Entrevista realizada na sua residência, em Sobradinho-DF, dia 18 de setembro de 2018.
Entrevistadores: Domingos de Salvi, Sara de Melo, Daniel Choma e Tati Costa.
Transcrição: Tati Costa. Fotos e editoração: Daniel Choma.

Cacai Nunes nasceu em Recife-PE no dia 17 de agosto de 1978.


Cacai
: 
Eu nasci em Recife, cheguei em Brasília com cinco anos. Então já são trinta e cinco anos de Brasília.

Domingos:  De Recife, você tem memórias?

Cacai Ah, pouquíssimas. Assim, eu retorno lá, tenho umas lembranças ainda de infância… Mas desses primeiros cinco anos de vida quase nada, quase nada mesmo.

Domingos:  Sua família veio pra Brasília?

Cacai:  É, anos oitenta, aquela história de nova cidade, oportunidades… Minha mãe trabalhava no Banco do Brasil, então poderia pedir a transferência. Meu pai é formado em letras e direito, exercia também a profissão de advogado, mas é músico. Ele é pianista, então aqui também conseguiu uma acolhida boa, tocar e tal. Até hoje ele está tocando.

Domingos:  Você tem irmãos?

Cacai:  Tenho seis irmãos, nós somos sete. Só uma nasceu aqui, o resto tudo nasceu lá.

Domingos:  Tem mais músicos no meio?

Cacai:  Tem, tem um irmão que toca guitarra. Ele é bancário, trabalha no Banco do Brasil, mas toca guitarra, tem uma banda de pop rock e toca frequentemente. Ele tem tocado na noite aí de Brasília, mas não vive exclusivamente da música.
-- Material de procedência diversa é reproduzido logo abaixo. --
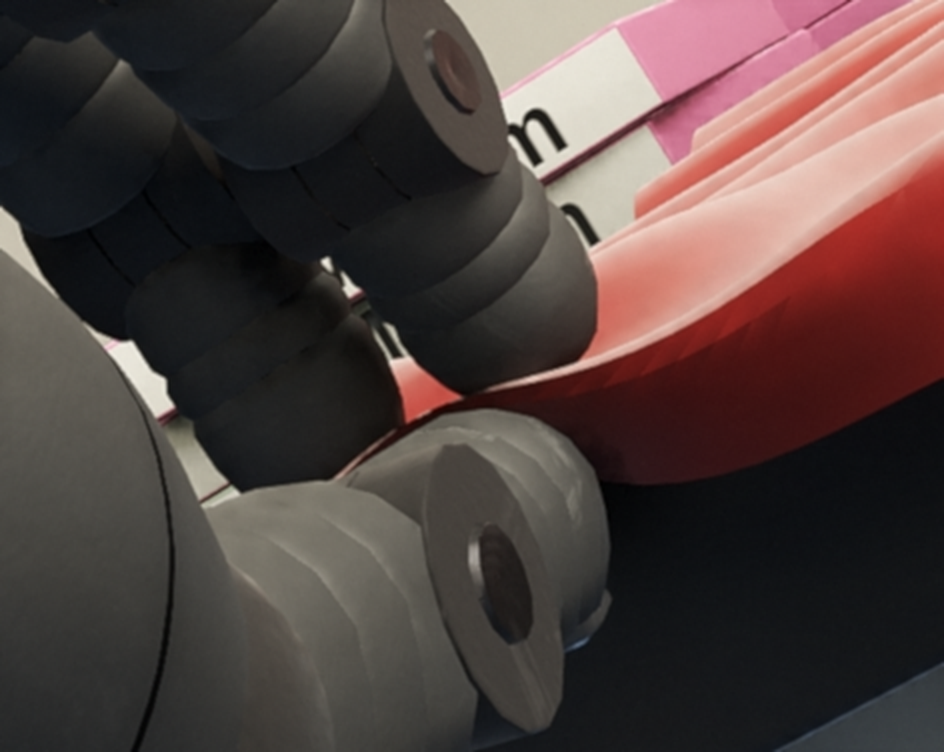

Domingos:  E quando vocês vieram para Brasília, onde foram morar?

Cacai:  Moramos no Plano Piloto, moramos na Asa Norte. Moramos dez anos em um apartamento na Asa Norte. Aí eu tenho muitas memórias, boas lembranças, que foi dos cinco aos quinze, fase de desenvolvimento pleno, de infância total. Dessa época sim, eu tenho boas lembranças, bons amigos ainda dessa época. Depois fomos morar no Cruzeiro, numa casa, que eu fiquei lá de 1994 até 2012, quando eu vim pra cá [zona rural de Sobradinho]. De 2012 até 2018 eu estou aqui.

Domingos:  E nessa época da Asa Norte, como é que era essa Brasília em que você cresceu?

Cacai:  Ah, a gente podia brincar embaixo do prédio, podia correr, gritar, tinha um vento danado! Era uma cidade muito menos desenvolvida, muito menor, você encontrava mais facilmente as pessoas que conhecia, do seu meio. Você as encontrava no trânsito de bobeira… E isso não é nem dos anos oitenta não, mais pra frente ainda, início dos anos dois mil: você ainda encontrava muita gente conhecida. Brasília cresceu demais, muita gente veio… Cresceu geograficamente também pra todo lado, muita casa pra todo lado, muitas formas de ocupação de espaços então desordenados. Então, a cidade até perde um pouco com identidade. Quer dizer, falando-se de Brasília, porque Brasília é um espaço dentro do Distrito Federal. Hoje em dia eu sou mais Distrito Federal do que Brasília. As minhas relações cotidianas estão mais voltadas a Sobradinho. Claro, preciso de Brasília em função de alguns trabalhos, etecetera, mas nessa época era tudo mais verdadeiro. Eu não sei, estamos num momento em que a gente está em um choque ético, moral, uma falta de civilidade enorme. Então eu tenho um pouco de preguiça de grandes aglomerações de pessoas. Eu não sei o que seria de mim vivendo num apartamento com alguns vizinhos em volta de mim, sabe. Ultimamente eu estou mais gostando de plantas e animais, são o que tem mais me atraído. Agora que vai voltar a chover então, aí que vai ser mais gostoso ainda… Desviei um pouco do assunto, mas no fundo, no fundo… [Risos.]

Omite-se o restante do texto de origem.